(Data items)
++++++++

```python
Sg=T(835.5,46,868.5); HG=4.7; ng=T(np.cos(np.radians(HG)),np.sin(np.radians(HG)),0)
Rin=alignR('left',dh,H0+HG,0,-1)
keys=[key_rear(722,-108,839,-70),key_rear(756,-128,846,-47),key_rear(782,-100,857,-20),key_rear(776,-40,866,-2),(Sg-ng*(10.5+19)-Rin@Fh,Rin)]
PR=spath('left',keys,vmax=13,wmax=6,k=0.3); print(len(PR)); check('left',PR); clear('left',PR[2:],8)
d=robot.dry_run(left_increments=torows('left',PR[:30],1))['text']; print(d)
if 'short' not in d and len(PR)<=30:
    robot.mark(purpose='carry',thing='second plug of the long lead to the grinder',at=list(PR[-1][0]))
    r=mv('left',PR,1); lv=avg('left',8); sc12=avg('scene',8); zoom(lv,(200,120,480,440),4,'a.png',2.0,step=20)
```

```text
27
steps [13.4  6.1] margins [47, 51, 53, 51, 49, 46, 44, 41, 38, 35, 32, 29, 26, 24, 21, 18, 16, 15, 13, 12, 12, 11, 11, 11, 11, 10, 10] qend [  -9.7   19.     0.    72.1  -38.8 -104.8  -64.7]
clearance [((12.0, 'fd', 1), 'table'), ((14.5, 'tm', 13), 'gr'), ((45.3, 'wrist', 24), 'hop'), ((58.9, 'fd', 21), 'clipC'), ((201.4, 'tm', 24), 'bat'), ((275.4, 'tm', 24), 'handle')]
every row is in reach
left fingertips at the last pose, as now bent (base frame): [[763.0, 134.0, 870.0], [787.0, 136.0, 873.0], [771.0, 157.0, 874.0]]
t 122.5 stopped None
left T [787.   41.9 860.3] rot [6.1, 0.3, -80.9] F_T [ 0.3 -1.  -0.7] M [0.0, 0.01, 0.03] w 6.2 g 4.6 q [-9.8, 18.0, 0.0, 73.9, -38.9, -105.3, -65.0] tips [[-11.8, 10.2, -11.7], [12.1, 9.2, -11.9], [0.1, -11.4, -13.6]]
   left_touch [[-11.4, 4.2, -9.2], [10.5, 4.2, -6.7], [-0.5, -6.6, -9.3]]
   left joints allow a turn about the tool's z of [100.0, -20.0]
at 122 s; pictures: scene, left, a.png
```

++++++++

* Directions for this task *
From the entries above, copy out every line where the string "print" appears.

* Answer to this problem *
PR=spath('left',keys,vmax=13,wmax=6,k=0.3); print(len(PR)); check('left',PR); clear('left',PR[2:],8)
d=robot.dry_run(left_increments=torows('left',PR[:30],1))['text']; print(d)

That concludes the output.